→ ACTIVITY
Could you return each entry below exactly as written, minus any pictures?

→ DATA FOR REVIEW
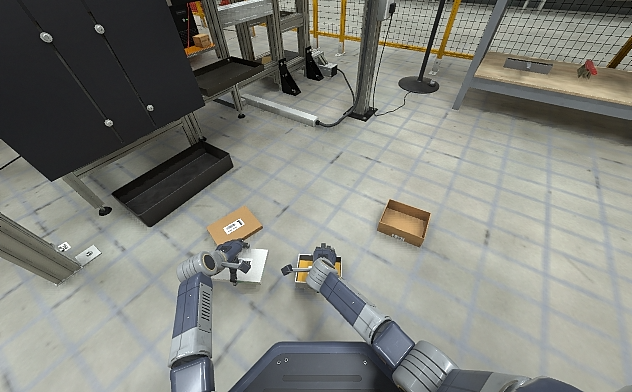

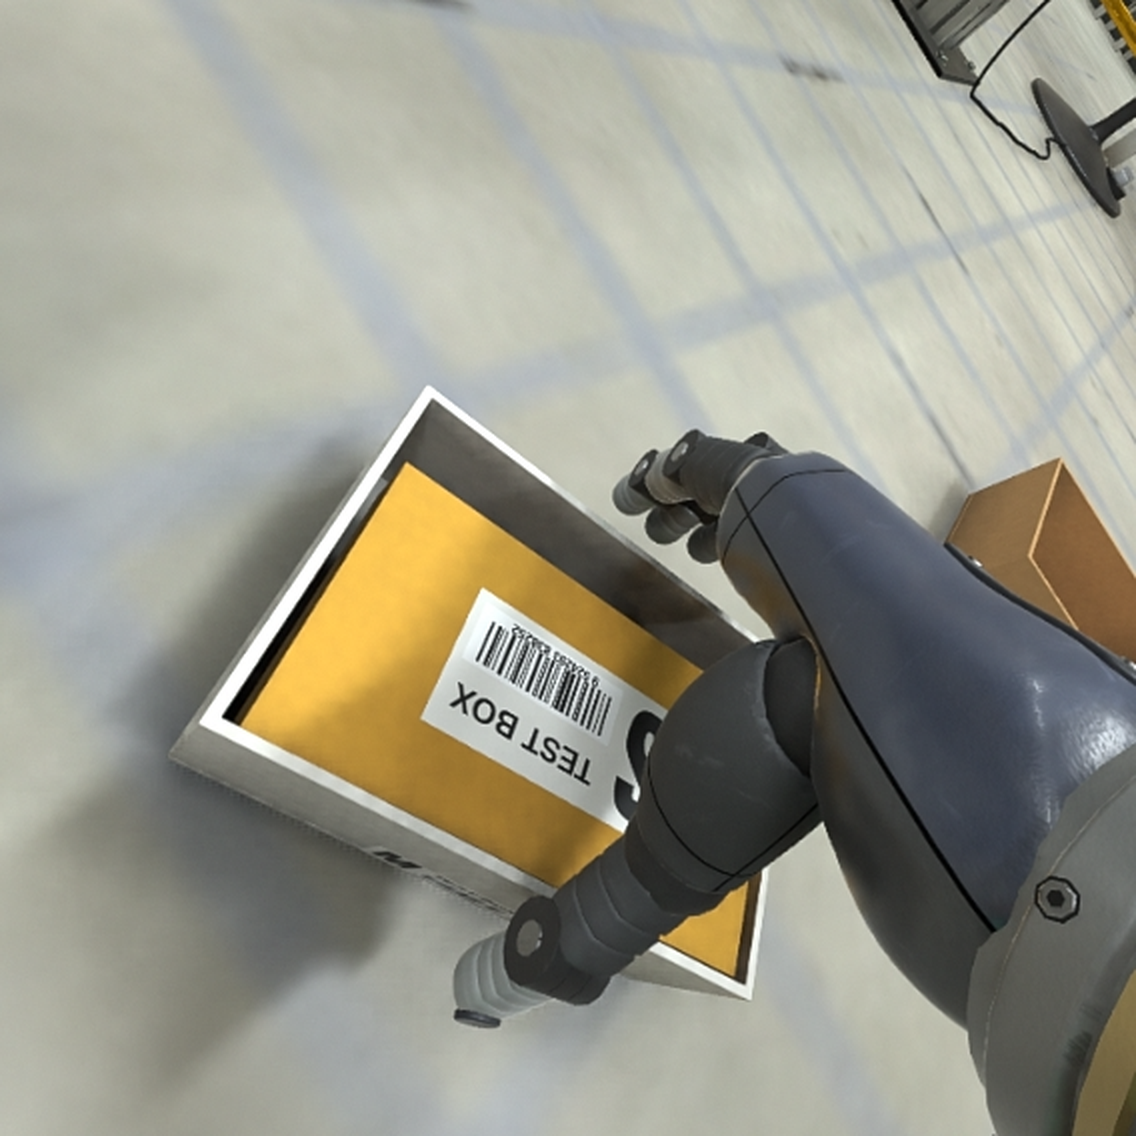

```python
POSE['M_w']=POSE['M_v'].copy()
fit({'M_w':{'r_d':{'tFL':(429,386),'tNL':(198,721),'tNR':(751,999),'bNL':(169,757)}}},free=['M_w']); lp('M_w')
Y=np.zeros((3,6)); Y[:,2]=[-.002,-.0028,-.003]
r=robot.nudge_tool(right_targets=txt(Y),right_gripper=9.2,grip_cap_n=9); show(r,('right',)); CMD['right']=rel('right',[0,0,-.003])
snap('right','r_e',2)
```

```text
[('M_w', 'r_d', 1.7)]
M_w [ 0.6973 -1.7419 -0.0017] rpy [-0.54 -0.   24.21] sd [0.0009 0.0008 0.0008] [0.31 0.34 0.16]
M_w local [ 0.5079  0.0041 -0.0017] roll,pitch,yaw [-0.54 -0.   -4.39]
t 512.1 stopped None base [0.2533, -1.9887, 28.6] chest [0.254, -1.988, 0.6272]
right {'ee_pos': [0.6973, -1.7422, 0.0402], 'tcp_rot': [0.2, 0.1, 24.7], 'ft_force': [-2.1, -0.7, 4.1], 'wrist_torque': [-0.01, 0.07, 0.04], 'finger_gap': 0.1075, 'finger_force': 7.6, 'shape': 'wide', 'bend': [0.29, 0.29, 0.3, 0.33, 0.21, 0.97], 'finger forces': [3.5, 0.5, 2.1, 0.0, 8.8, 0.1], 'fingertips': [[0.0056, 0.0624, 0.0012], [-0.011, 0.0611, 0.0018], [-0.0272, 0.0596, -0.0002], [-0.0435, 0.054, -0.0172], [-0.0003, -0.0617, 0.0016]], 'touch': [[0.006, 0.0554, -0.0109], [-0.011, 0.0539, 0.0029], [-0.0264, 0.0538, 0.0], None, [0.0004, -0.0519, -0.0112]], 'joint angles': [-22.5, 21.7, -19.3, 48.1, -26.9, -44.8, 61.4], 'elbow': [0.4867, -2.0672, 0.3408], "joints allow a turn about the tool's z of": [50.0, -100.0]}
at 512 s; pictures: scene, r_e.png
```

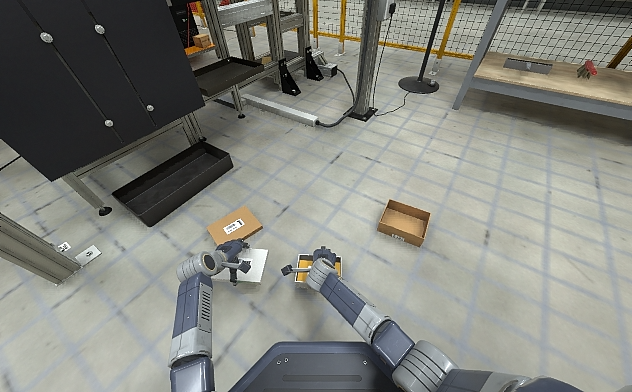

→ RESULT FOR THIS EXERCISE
```python
POSE['M_w']=POSE['M_v'].copy()
fit({'M_w':{'r_d':{'tFL':(429,386),'tNL':(198,721),'tNR':(751,999),'bNL':(169,757)}}},free=['M_w']); lp('M_w')
Y=np.zeros((3,6)); Y[:,2]=[-.002,-.0028,-.003]
r=robot.nudge_tool(right_targets=txt(Y),right_gripper=9.2,grip_cap_n=9); show(r,('right',)); CMD['right']=rel('right',[0,0,-.003])
snap('right','r_e',2)
```

```text
[('M_w', 'r_d', 1.7)]
M_w [ 0.6973 -1.7419 -0.0017] rpy [-0.54 -0.   24.21] sd [0.0009 0.0008 0.0008] [0.31 0.34 0.16]
M_w local [ 0.5079  0.0041 -0.0017] roll,pitch,yaw [-0.54 -0.   -4.39]
t 512.1 stopped None base [0.2533, -1.9887, 28.6] chest [0.254, -1.988, 0.6272]
right {'ee_pos': [0.6973, -1.7422, 0.0402], 'tcp_rot': [0.2, 0.1, 24.7], 'ft_force': [-2.1, -0.7, 4.1], 'wrist_torque': [-0.01, 0.07, 0.04], 'finger_gap': 0.1075, 'finger_force': 7.6, 'shape': 'wide', 'bend': [0.29, 0.29, 0.3, 0.33, 0.21, 0.97], 'finger forces': [3.5, 0.5, 2.1, 0.0, 8.8, 0.1], 'fingertips': [[0.0056, 0.0624, 0.0012], [-0.011, 0.0611, 0.0018], [-0.0272, 0.0596, -0.0002], [-0.0435, 0.054, -0.0172], [-0.0003, -0.0617, 0.0016]], 'touch': [[0.006, 0.0554, -0.0109], [-0.011, 0.0539, 0.0029], [-0.0264, 0.0538, 0.0], None, [0.0004, -0.0519, -0.0112]], 'joint angles': [-22.5, 21.7, -19.3, 48.1, -26.9, -44.8, 61.4], 'elbow': [0.4867, -2.0672, 0.3408], "joints allow a turn about the tool's z of": [50.0, -100.0]}
at 512 s; pictures: scene, r_e.png
```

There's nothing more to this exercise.